Les cacatoès soufrés d'Australie semblent être entrés dans une "course à l'innovation" avec l'homme à propos des déchets dans les poubelles en bord de route, ont observé des scientifiques.

Ces oiseaux blancs, qui peuvent atteindre la taille d'un bras humain, ont d'abord surpris les chercheurs en concevant une technique ingénieuse pour ouvrir les couvercles des poubelles domestiques à Sydney et dans d'autres régions.

Selon une nouvelle étude publiée lundi dans Current Biology, les oiseaux sont allés encore plus loin en déjouant les défenses croissantes d'humains excédés, des comportements qui pourrait révéler une "course à l'innovation inter-espèces" jusqu'ici inexplorée.

Nichée entre une forêt et une plage balayée par les vagues et bordée de falaises, la ville pittoresque de Stanwell Park, près de Sydney, est sur la ligne de front de cette bataille.

"Si on ne ferme pas la poubelle juste après avoir jeté les déchets, ils seront dedans", explique Ana Culic, 21 ans, gérante d'un café de la ville. "Des cacatoès partout. Genre, juste des déchets partout devant chez nous".

MALIN COMME... UN CACATOÈS

Sa famille a essayé de faire fuir les cacatoès avec des statues de hibou, sans succès.
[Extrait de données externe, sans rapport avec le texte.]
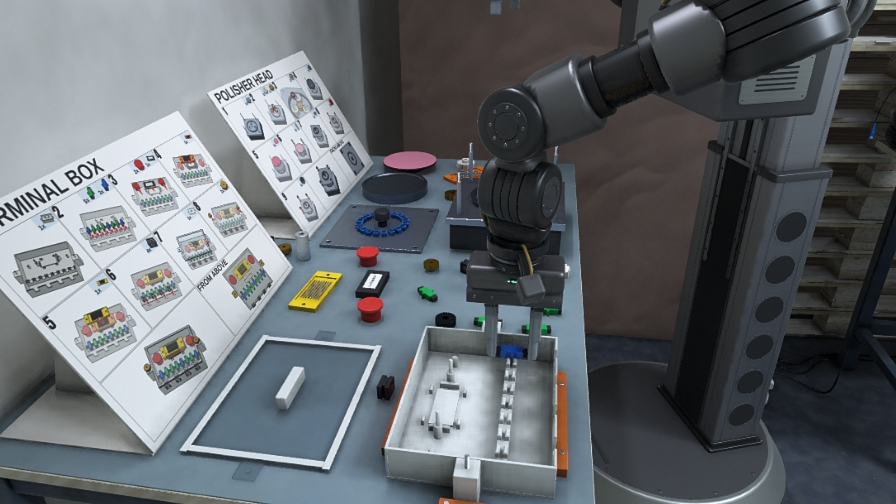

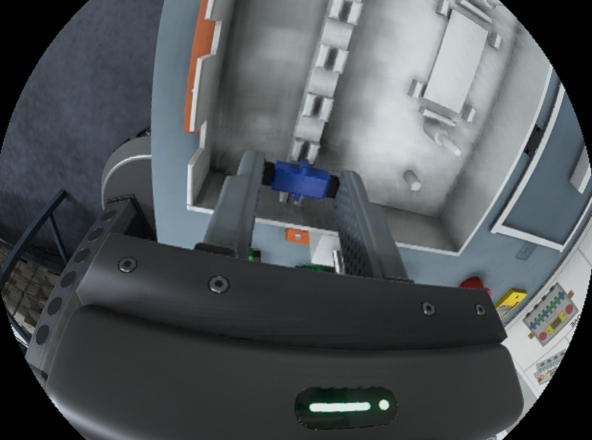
Ils ont ensuite essayé de placer des briques sur les couvercles des poubelles, mais les cacatoès ont appris à les enlever.

Finalement, ils ont percé une serrure dans la poubelle.

Des observations fréquentes révèlent qu'un cacatoès seul arrive à ouvrir une poubelle grâce à une technique complexe.

Les scientifiques ont constaté dans une étude antérieure que la connaissance de cette technique s'est répandue sous le regard d'autres oiseaux, créant ainsi des "traditions" locales.

Leurs nouvelles recherches montrent que les humains, frustrés de voir leurs déchets éparpillés dans la rue, ont appris à s'adapter.

Lorsque les humains ont réagi, "j'ai été vraiment étonnée par le nombre de méthodes différentes que les gens ont inventées", a déclaré l'autrice principale de l'étude, Barbara Klump, spécialiste du comportement à l'Institut Max Plank en Allemagne.

Alors que les cacatoès apprennent à déjouer certaines des protections des humains, les deux espèces semblent engagées dans une "progression par étapes et une réitération", a déclaré la chercheuse.

Les cacatoès "ont une certaine capacité à résoudre les problèmes et nous savons qu'ils sont super curieux et qu'ils aiment explorer", a déclaré Klump. "Mais je ne pense pas que la protection des poubelles rendra ensuite en soi les cacatoès plus intelligents".